According to the British Beer and Pub Association, as many as 750 pubs could close by the end of the first half of 2024, if no action is taken by HM Treasury to relieve ever-rising costs.

In 2023, more than 500 pubs closed, and the sector is now keen to cut duty on beer and other alcohol, alongside a reduction in VAT on non-alcoholic drinks and food, as well as capping the business rates multiplier.

Blind eye

In the letter to Hunt, they said: “No government should turn a blind eye to the erosion of such an integral economic and cultural asset.

“By underpinning a successful and thriving beer and pub sector, we will provide you the short cut to achieving genuine Levelling Up in every corner of the country.

The group also highlighted that high energy bills, the third-highest beer duty in Europe, and no VAT relief for the on-trade was putting pressure on UK pubs and forcing closures.

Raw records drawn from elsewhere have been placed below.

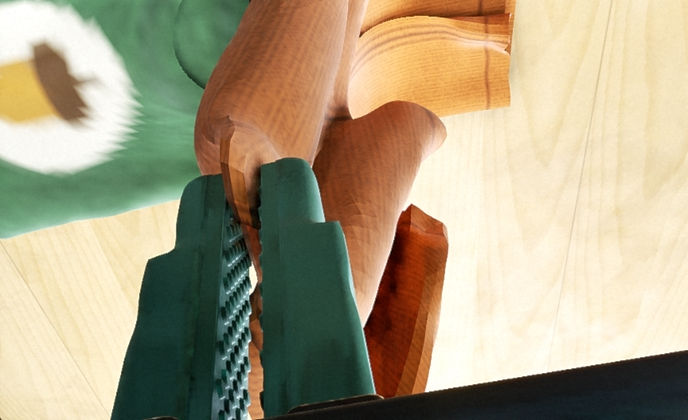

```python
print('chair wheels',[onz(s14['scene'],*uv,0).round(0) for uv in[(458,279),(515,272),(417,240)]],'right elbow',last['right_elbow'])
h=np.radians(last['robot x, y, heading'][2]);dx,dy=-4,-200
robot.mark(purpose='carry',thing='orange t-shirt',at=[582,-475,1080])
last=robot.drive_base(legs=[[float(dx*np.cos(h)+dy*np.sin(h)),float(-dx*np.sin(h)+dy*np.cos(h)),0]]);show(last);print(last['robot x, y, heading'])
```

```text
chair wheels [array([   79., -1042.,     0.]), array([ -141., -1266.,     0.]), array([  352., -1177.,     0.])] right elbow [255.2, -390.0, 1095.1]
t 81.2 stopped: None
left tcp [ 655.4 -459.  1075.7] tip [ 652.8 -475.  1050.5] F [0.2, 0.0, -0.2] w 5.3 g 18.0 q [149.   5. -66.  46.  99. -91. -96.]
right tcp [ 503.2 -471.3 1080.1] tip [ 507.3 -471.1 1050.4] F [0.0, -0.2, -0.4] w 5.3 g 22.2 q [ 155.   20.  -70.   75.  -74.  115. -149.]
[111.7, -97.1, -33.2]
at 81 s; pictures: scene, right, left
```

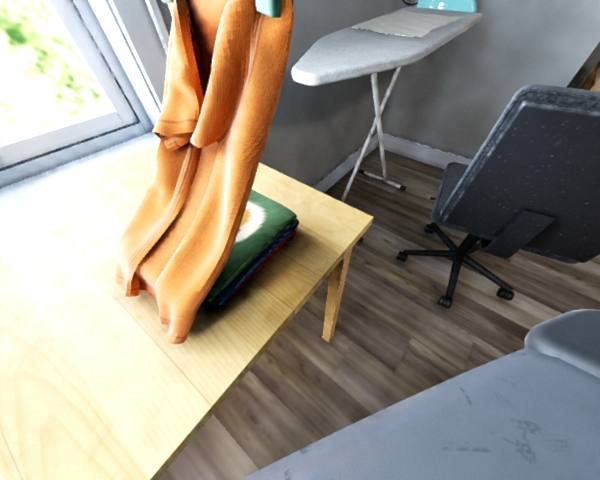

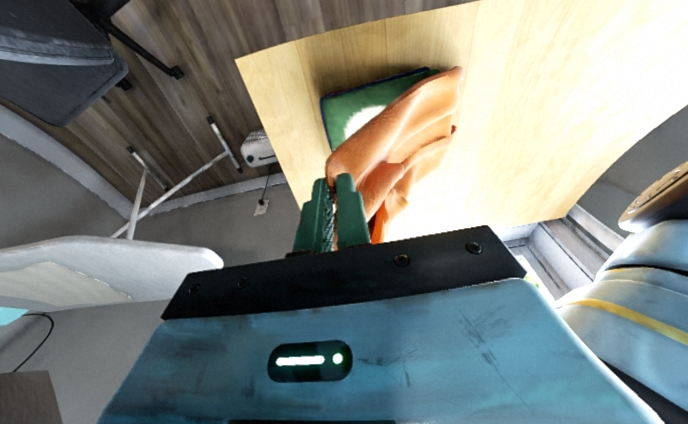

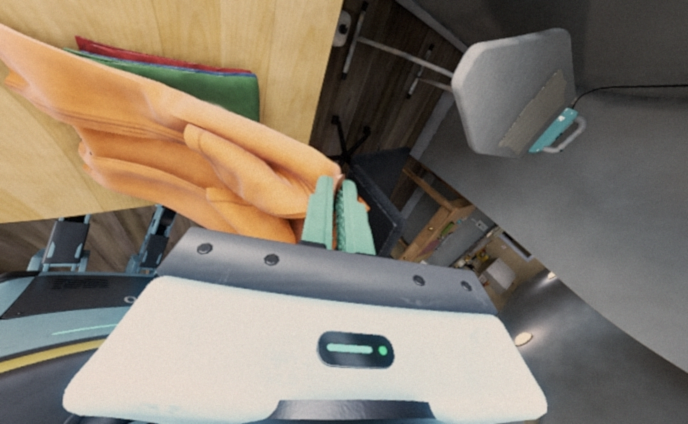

“The Spring Budget could help ensure that the Great British beer and pub sector can help contribute to wider growth and prosperity for the local high street and the wider national economy”, they said.


It comes as the WSTA has also put forward a collection of Budget asks to the Treasury, as the alcohol industry grapples with its biggest shift in duty in more than half-a-century.

The trade body is calling on Chancellor of the Exchequer to announce a duty cut in alcohol following last year’s reclassification based on ABV and changes in duty which has resulted in the UK having some of the world’s highest wine and spirit duty rates.

As a result of the move to higher rates, the WSTA said this month’s surprise rise in inflation to 4% was due to an increase in tax on alcohol, as well as less revenue for the Treasury from falling sales — a scenario the association had warned could occur.

In response to those figures, chief executive of the WSTA, Miles Beale, highlighted how alcohol inflation was three times the rate of a year ago and said “if the government is serious about taking measures to cut inflation the simple answer is to cut alcohol excise duty at the next Budget.”

In January last year alcohol inflation was 3.5%. But it’s now almost trebled, with spirits at 8.9%, wine at 7.8% and fortified wine sitting at 18.7%.